Pode-se falar que o jurista pratica teorizações póstumas (Bobbio) ou vive de paleontologia jurídica (Atria). No seu campo de preocupações, há um distanciamento entre os fatos e sua narrativa, entre o mundo e a significação que com ele construímos (Husserl). E estamos sequiosos de consumir esses significados (Frankl) e reinventá-los (Bauman), o que fazemos habilmente com o uso da linguagem (Searle). Reflitamos nisso.

Evitemos os extremos por serem inadequados: eles são uma contemplação purista de ideias incompletas. Não se pode adentrar em nossa metafórica edificação com os olhos fixos nas estruturas nuas (por não ser ordinariamente possível e também por não ser nem um pouco prático, já que é preciso pisar o chão e seguir as paredes) nem pretender solucionar problemas estruturais ignorando a existência dessa rede (nada de derrubar paredes e colunas aleatoriamente).

Viver no estado original das coisas não é estar presente. Os conceitos originários são, por um lado, apenas um arremedo do que seria completado depois e, por outro, são o sonho que anela por ser preenchido. É este que interessa e é preciso que seja apartado daquele.

É nessa hora que, no gigantesco prédio que um país é, o jurista extremado estaria preso - ainda nos tempos atuais - a normas, a acompanhá-las sofregamente, a devotar-lhes a vida e sua ideia de sucesso profissional, o qual seria medido pelo grau com que aquelas conseguissem ser fielmente obedecidas. Muitas águas certamente passam por baixo da ponte que representa essas normas.

E aqui há um perigo. A gramática é um registro do que é considerado adequado (Bagno). Portanto, não nasce com a língua nem dá origem a ela. É um registro de como se comporta. Há uma gramática para a vida em sociedade e não é o Direito: são as leis. Em sentido amplo, leis são as regras escritas pelos diversos órgãos e repartições que compõem o Poder Público para serem observadas pelas pessoas - inclusive as que as escreveram. Ela é póstuma. É como a ideia do contrato social: uma tentativa de explicar o que acontece (não o que aconteceu) com as palavras e conceitos existentes no arsenal científico.
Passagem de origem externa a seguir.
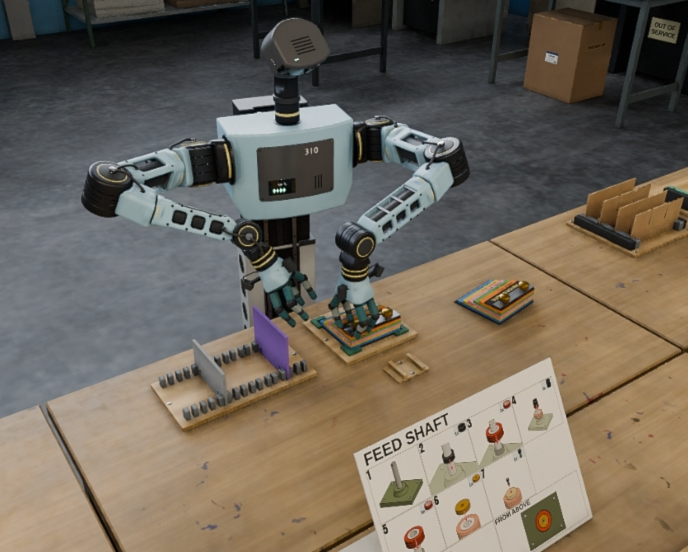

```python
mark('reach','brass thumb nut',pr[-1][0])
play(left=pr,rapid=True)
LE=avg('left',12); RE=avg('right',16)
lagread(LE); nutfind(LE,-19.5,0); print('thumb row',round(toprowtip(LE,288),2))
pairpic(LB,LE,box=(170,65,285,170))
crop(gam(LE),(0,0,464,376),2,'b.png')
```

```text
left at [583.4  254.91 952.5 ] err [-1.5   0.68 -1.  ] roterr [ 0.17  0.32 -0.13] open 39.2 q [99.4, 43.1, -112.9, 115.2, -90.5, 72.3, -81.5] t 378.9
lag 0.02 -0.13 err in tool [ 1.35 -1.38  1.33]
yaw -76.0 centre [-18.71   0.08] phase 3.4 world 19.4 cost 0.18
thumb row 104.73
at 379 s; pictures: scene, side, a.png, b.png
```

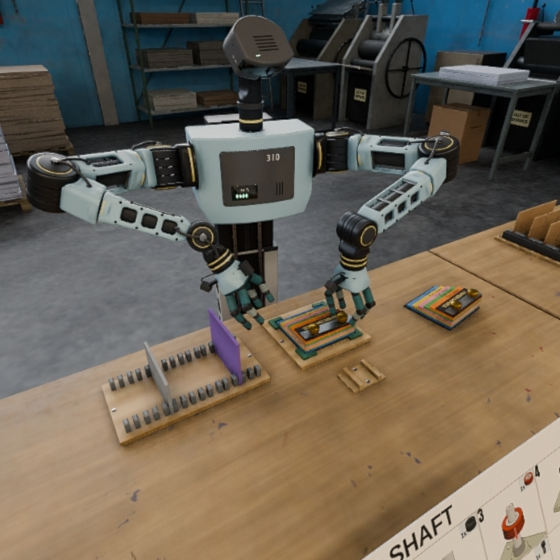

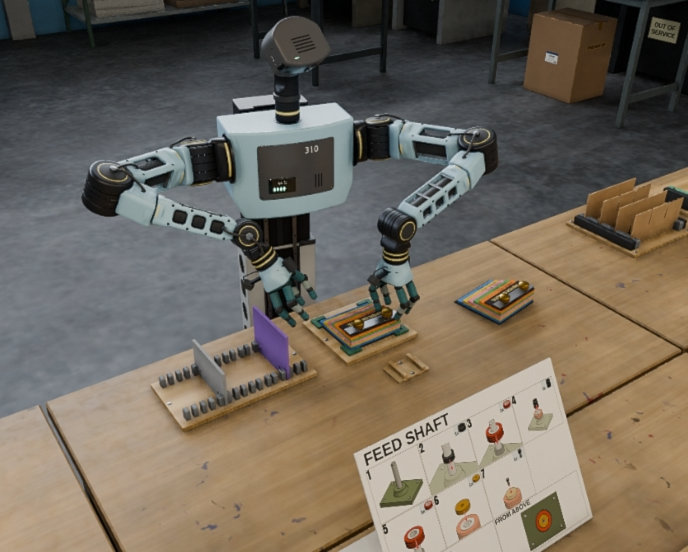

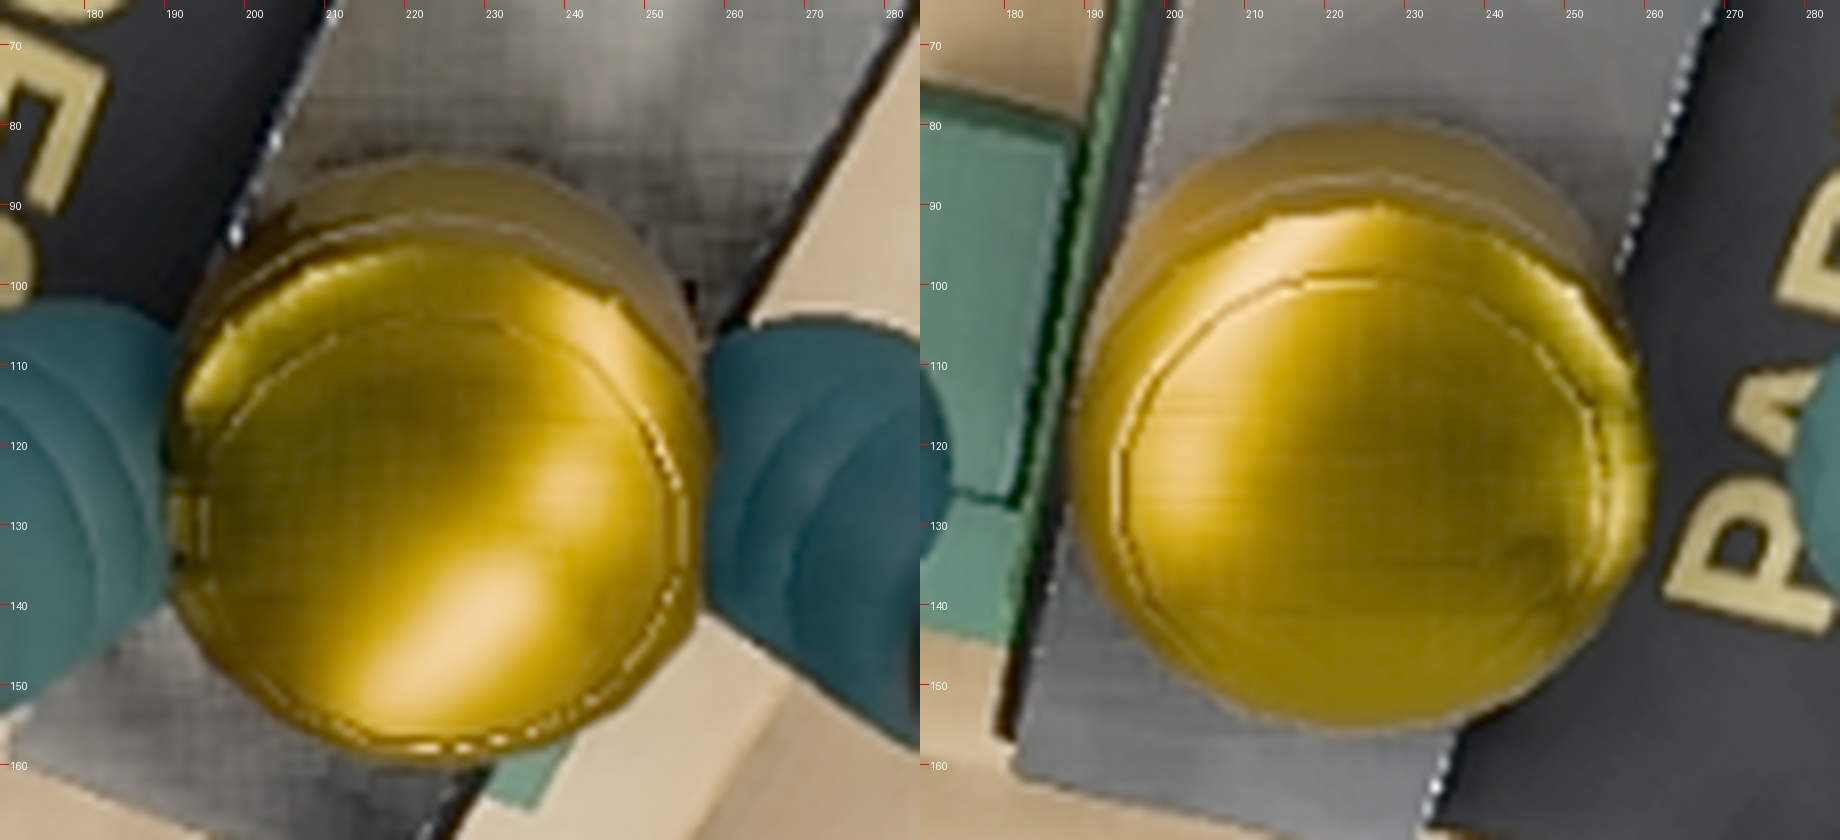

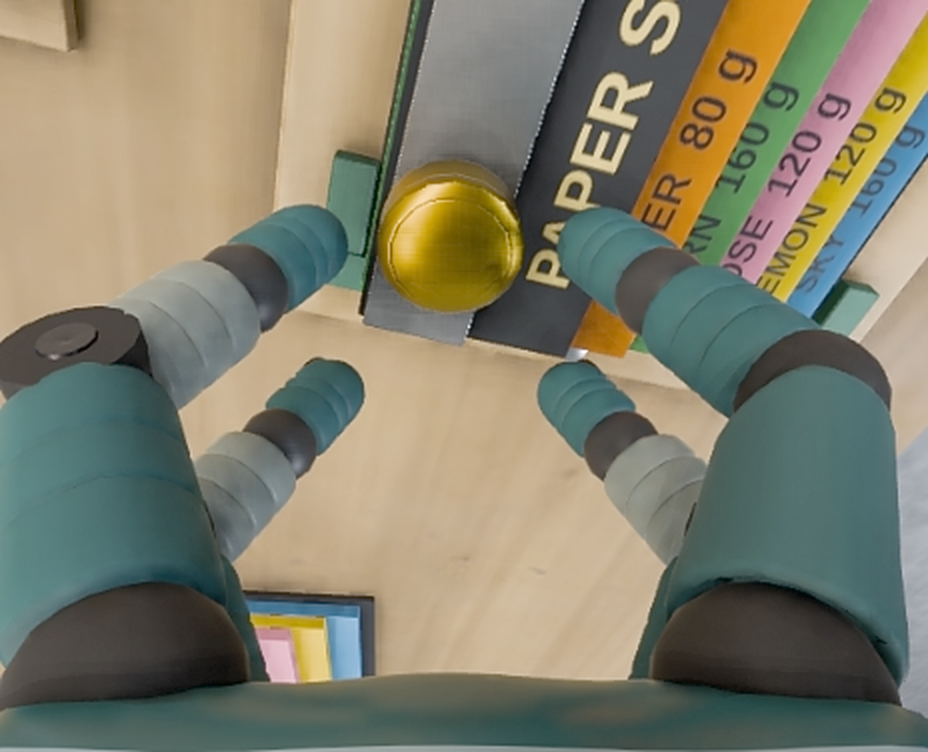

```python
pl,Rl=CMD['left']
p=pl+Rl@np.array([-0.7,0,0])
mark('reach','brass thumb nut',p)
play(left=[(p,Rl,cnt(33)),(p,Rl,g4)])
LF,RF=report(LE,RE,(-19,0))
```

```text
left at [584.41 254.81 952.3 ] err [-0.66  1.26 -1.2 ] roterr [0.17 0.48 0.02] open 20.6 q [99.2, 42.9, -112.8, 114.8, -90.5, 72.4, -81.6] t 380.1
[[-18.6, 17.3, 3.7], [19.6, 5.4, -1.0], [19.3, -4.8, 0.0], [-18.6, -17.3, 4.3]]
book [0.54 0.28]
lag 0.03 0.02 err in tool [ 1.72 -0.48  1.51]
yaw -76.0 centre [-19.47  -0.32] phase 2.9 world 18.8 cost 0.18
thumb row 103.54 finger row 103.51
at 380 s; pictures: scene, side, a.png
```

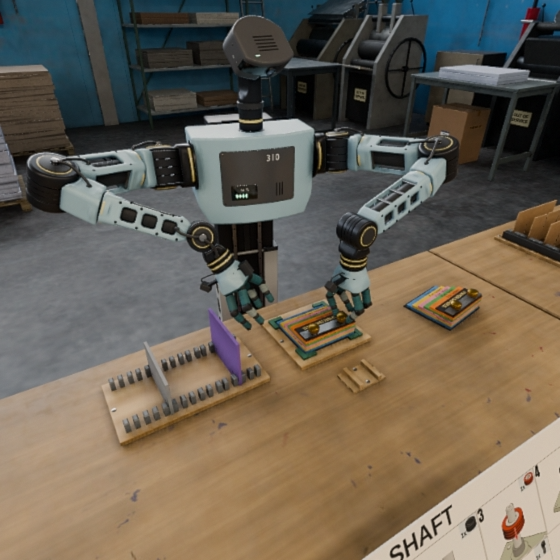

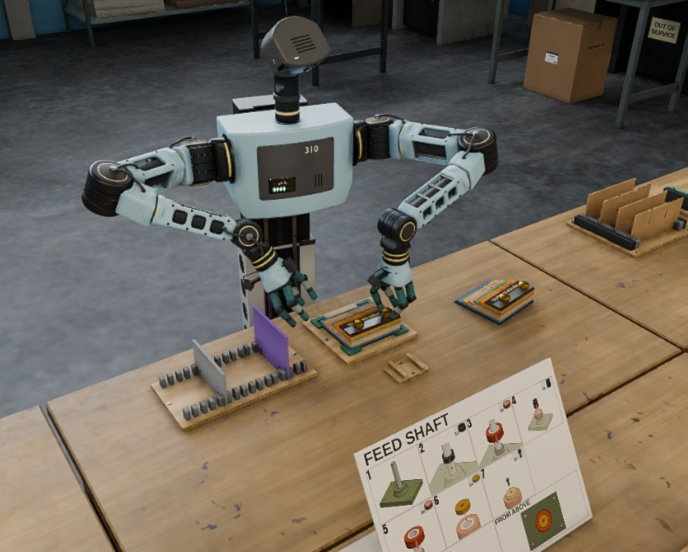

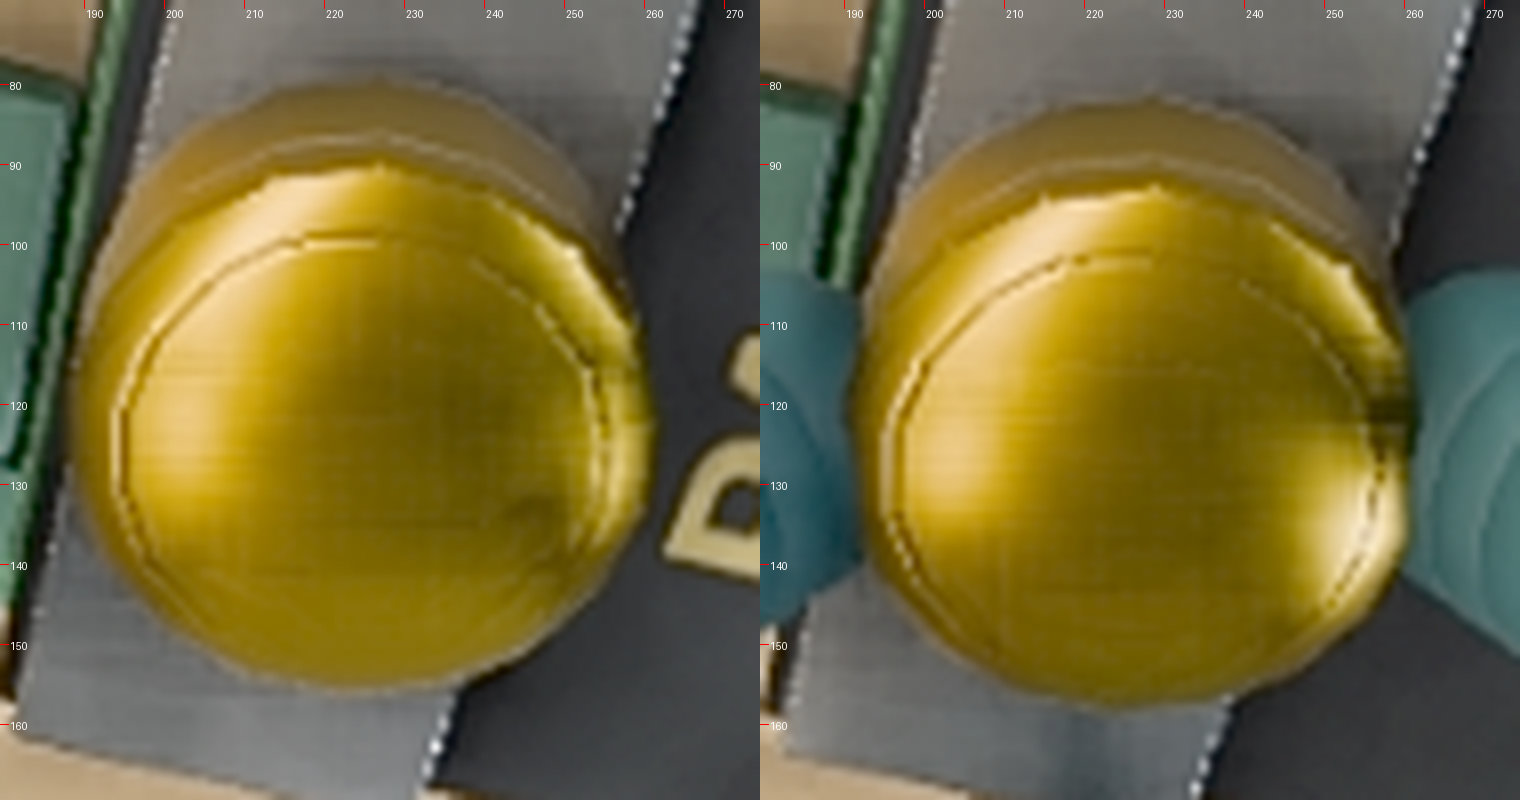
É como a regulação de formas negociais que a sociedade mesmo criou e desenvolveu antes mesmo que houvesse lei tratando do assunto.

Aqui entra o trabalho paleontológico do jurista. Ele precisa dissecar, analisar, conhecer o que existe, seja algo novo ou que persiste, tal como está. E, nisso, ele não pode perder o contato com o sonho nem com o que foi efetivamente feito. Mas ele deve saber que a estrutura não explica o que é fundamental: manter a coerência com as ideias iniciais. Isso é importante. É preciso saber quais eram elas, como estão a ser respeitadas e como precisam ser abandonadas. Contudo, onde não encontrar respostas, ele será tentado a fazê-lo.

Por isso, há um papel normogenético nos sonhos iniciais. E aqui, reside a tentação de interpretar o mundo à sua maneira: quando o jurista não percebe que está a impor aos outros a sua própria versão de como era quando o prédio não existia…

O que não se pode é ignorar que, mesmo que não se saiba, há algo que foi pensado lá atrás e que levou as coisas a serem como são. E que inocentemente pisamos o chão de um mundo que respeita essa construção. Isso é forte e não pode ser mudado sem conhecer o que lhe subjaz.

Aqui não estamos falando de dicotomias, de regras e princípios, de artifícios retóricos criados para explicar o que não se conseguiu enxergar. Mas de que o Direito contempla uma dimensão humana integral mais rica e que não pode ser ignorada.

Portanto, nada de ficar preso às estruturas rígidas do início, nem de imaginar inventivamente como elas eram. No todo, há um sonho que fala por si, há uma voz democrática e real que merece ser ouvida. O Direito é o estudo de um carro alegórico que sai para o desfile, é o prédio que se enche de gente com portas certas para entrar e para sair e que é mais significativo pela vida que observa do que pelas fotografias que dela foram feitas. Uma delas existe sem a outra.